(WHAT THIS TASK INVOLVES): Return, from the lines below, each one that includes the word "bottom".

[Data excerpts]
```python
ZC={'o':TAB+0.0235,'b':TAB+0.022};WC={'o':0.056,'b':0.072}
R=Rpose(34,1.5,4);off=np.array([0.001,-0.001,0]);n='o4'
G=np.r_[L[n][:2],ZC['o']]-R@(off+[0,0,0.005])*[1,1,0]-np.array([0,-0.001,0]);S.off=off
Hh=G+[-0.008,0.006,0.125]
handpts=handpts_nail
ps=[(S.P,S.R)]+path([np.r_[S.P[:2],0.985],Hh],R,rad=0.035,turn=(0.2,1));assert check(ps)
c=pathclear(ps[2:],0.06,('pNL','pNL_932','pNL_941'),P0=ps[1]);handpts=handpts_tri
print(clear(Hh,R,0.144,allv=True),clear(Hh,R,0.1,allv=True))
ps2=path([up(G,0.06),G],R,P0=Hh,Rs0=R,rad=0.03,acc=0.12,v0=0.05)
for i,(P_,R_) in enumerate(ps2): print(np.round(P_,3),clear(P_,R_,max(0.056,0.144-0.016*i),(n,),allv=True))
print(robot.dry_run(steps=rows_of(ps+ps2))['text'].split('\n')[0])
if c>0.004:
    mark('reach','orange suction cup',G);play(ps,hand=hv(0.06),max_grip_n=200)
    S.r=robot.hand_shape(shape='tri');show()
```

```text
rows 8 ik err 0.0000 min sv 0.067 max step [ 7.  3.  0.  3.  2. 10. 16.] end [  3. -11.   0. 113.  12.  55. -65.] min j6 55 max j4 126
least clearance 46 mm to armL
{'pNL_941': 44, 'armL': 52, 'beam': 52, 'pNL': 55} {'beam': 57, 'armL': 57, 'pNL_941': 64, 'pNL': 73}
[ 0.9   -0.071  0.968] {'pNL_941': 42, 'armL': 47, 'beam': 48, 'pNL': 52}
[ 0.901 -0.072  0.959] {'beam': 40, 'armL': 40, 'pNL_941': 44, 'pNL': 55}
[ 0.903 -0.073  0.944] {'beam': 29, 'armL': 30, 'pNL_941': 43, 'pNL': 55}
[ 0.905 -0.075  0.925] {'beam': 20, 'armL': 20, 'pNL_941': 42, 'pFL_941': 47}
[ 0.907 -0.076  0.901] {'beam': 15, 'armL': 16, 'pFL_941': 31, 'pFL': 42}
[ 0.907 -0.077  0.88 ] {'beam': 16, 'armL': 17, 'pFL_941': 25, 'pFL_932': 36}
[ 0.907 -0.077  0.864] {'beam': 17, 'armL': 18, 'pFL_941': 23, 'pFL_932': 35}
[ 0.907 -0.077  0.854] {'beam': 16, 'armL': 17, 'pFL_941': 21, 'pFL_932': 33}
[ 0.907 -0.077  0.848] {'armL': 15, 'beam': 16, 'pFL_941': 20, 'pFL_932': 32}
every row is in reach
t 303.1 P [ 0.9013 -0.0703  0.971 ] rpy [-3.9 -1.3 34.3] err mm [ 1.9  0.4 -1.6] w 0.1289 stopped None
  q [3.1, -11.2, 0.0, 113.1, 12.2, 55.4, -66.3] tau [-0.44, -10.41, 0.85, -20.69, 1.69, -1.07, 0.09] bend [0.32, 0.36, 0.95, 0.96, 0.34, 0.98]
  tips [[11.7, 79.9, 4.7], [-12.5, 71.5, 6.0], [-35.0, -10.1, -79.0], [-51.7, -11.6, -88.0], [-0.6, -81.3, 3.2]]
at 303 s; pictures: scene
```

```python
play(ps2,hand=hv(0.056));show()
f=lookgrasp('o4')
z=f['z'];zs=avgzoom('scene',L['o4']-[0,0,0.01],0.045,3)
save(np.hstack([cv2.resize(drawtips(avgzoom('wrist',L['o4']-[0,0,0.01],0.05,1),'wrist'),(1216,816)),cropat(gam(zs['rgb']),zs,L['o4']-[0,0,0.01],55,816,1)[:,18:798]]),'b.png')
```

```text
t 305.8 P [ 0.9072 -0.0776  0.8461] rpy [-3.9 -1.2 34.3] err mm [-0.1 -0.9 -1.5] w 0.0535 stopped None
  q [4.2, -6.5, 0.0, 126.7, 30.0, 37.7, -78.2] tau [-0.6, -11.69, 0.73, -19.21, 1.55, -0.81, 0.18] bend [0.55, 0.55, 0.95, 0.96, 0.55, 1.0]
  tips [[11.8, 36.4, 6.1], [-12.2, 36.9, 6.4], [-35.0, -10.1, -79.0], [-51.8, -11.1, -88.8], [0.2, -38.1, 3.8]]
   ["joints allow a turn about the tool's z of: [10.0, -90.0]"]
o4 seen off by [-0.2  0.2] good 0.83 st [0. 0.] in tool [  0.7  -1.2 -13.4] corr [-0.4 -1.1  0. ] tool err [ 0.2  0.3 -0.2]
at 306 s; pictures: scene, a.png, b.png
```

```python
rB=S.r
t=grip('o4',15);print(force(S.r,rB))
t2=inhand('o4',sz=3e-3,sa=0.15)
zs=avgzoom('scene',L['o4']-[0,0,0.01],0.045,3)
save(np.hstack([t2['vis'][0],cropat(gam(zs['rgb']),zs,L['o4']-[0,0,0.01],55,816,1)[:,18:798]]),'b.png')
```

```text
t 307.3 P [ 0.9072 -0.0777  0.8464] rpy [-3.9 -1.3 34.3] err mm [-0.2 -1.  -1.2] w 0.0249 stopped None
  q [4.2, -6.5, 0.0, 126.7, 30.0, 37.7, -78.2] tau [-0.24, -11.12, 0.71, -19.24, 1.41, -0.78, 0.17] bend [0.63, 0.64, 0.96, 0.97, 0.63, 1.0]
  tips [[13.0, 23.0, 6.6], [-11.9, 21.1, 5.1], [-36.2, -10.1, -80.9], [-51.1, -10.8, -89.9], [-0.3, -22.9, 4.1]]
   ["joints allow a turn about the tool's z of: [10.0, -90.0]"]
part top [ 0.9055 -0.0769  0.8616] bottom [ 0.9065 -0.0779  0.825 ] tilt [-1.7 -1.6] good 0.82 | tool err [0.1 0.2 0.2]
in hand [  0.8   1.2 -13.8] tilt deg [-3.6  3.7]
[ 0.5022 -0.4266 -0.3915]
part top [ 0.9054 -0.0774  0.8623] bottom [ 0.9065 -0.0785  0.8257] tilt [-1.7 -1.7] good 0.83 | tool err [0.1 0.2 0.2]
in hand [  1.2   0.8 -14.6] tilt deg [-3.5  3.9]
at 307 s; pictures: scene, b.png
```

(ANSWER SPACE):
part top [ 0.9055 -0.0769  0.8616] bottom [ 0.9065 -0.0779  0.825 ] tilt [-1.7 -1.6] good 0.82 | tool err [0.1 0.2 0.2]
part top [ 0.9054 -0.0774  0.8623] bottom [ 0.9065 -0.0785  0.8257] tilt [-1.7 -1.7] good 0.83 | tool err [0.1 0.2 0.2]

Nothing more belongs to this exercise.